Idleness and the Brain

We may experience moralistic feelings about the need to be active and productive most of the time. Our brains operate differently. Indeed, some scientists solve problems by dreaming about them. When chemist August Kekule had a reverie involving a snake swallowing its own tail he emerged with the structure of the benzene ring comprised of six carbon atoms.

When we are busiest, our brains are not necessarily doing very much. Conversely, when we take a break and engage in some apparently mindless pursuit like playing solitaire, walking, or shoveling snow, our problem-solving brains kick into overdrive. We may perceive ourselves as taking a mental break but the problem-solving brain never rests. Indeed, the problem-solving parts of the brain are found to be more active when we daydream.

Periods of “unconscious thought” actually improve decision making. During these periods, the same areas of the brain are reactivated that were involved in encoding the decision problem of an experiment. In other words, the brain works steadily on the problem outside of our conscious awareness.

These findings from neuroscience suggest that we have more creative potential if we lead lives of leisure than if we are constantly busy and hurried.

Leisure and Creativity

This is an ancient idea. Aristotle celebrated the value of leisure as a cornerstone of intellectual enlightenment. He believed that true leisure involves pleasure, happiness, and living blessedly. It is more than mere amusement and is impossible for those who must work most of the time.

In Aristotle's slave-based society, many people were forced to work constantly and could forget about leisure and the blessed life.

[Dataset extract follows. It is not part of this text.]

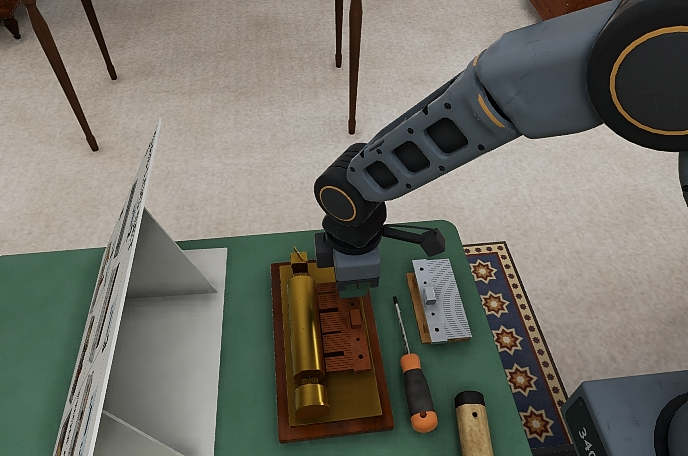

In our time, most people have some leisure time and what matters is not so much the availability of time to develop creative endeavors as the willingness to carve out unscheduled time during which the unconscious mind can develop answers to practical, creative, or intellectual, problems.

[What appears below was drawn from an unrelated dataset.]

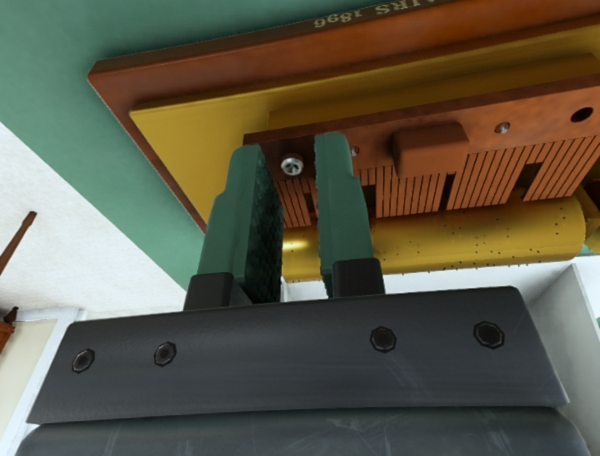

Creative people need downtime when their daydreaming brains can bring new ideas, and novel products, to light. One way of achieving this inner quiet is through withdrawing from other people. Perhaps this is why introverts are responsible for so much of the world's creativity.

Yet, there is also an important role for social interaction in spurring creativity; historians frequently point to the clustering of artistic and scientific accomplishments at specific historical times, in particular places, where like-minded creators meet and interact. This phenomenon reminds us that we are social animals who achieve our greatest accomplishments with the help and encouragement of others. Such favored times and places invariably have what could be called a well-developed infrastructure of idleness.

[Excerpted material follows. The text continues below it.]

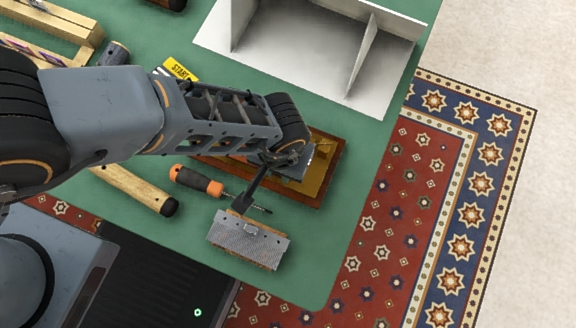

In other words, there are many places where creative people can get together and exchange ideas on whatever surfaces in their relaxing brains.

An Infrastructure for Idleness

When Europe was bombed during World War II, the old infrastructure was destroyed and the Marshall Plan facilitated the construction of spanking new factories that were extremely productive in turning the region into a manufacturing powerhouse.

While we are thoroughly familiar with the connection between physical plant and industrial productivity, we have a far hazier idea of what makes a particular city more creatively productive at a given time in history.

What we do know is that cities are most intellectually productive when they attract large numbers of people who have a propensity for creative pursuits.

The infrastructure of idleness consists partly of numerous cafes, restaurants, bars, coffee shops, and other “third places” where strangers may meet and become friends and collaborators. Whether it is the diners of New York, the bistros of Paris, or Dublin's pubs, these are places where one goes to relax and to be stimulated by the people around them, whether friend, or stranger. History tells us that such third places are an occasion of idleness that promote all kinds of creative endeavors. Such meetings of seemingly idle minds turn out to be a crucible of human achievement.

They do for our social brain much the same as daydreaming does for the introverted consciousness.